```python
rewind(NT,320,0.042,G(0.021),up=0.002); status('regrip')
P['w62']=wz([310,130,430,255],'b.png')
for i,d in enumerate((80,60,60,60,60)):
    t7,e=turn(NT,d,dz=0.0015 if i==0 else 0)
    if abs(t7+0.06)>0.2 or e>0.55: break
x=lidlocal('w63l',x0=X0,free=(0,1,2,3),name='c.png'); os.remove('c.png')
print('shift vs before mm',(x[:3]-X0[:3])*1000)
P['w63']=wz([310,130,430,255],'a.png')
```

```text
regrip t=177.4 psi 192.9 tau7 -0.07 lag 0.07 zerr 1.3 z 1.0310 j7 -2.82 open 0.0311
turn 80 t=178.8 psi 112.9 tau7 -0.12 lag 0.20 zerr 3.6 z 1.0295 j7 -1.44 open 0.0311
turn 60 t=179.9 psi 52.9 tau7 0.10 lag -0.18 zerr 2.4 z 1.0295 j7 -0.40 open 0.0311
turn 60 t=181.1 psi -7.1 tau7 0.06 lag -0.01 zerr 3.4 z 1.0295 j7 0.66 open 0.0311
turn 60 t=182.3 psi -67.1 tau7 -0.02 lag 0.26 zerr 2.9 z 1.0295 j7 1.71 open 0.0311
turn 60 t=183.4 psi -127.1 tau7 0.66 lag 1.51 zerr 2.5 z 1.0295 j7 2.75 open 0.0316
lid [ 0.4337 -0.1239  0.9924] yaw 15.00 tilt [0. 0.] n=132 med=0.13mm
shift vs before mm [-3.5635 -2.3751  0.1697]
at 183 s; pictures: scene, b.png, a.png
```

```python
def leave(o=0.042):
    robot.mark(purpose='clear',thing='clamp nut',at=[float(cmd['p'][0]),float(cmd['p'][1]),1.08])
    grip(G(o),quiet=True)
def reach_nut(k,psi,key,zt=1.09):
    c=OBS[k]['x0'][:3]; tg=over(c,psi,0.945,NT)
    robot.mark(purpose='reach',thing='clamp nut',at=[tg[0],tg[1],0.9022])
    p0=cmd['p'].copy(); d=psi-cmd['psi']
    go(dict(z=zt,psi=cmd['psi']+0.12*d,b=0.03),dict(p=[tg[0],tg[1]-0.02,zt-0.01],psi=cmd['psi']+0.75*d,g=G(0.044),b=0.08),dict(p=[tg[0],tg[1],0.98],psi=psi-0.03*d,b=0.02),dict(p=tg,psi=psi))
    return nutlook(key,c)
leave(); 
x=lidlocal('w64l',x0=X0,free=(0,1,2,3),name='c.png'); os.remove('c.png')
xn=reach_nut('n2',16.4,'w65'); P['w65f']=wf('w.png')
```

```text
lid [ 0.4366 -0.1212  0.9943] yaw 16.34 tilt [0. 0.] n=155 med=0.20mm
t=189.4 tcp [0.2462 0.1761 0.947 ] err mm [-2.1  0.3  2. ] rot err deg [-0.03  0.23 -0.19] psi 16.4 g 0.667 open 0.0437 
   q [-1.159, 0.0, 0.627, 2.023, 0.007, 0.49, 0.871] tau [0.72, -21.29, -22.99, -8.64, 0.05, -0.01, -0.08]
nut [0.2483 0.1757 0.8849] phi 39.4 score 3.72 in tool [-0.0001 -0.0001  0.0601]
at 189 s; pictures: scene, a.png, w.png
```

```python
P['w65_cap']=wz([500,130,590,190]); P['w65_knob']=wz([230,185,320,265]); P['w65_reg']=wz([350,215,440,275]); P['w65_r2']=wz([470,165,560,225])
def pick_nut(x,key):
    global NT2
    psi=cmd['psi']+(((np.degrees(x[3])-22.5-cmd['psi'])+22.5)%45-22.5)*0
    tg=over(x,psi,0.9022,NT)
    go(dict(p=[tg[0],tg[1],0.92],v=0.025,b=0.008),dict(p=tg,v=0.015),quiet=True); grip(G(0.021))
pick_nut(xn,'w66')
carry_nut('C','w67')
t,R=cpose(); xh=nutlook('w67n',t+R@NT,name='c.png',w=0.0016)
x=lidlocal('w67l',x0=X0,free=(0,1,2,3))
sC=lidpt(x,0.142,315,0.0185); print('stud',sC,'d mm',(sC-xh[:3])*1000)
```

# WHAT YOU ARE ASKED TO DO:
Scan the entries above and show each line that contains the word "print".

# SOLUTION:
print('shift vs before mm',(x[:3]-X0[:3])*1000)
sC=lidpt(x,0.142,315,0.0185); print('stud',sC,'d mm',(sC-xh[:3])*1000)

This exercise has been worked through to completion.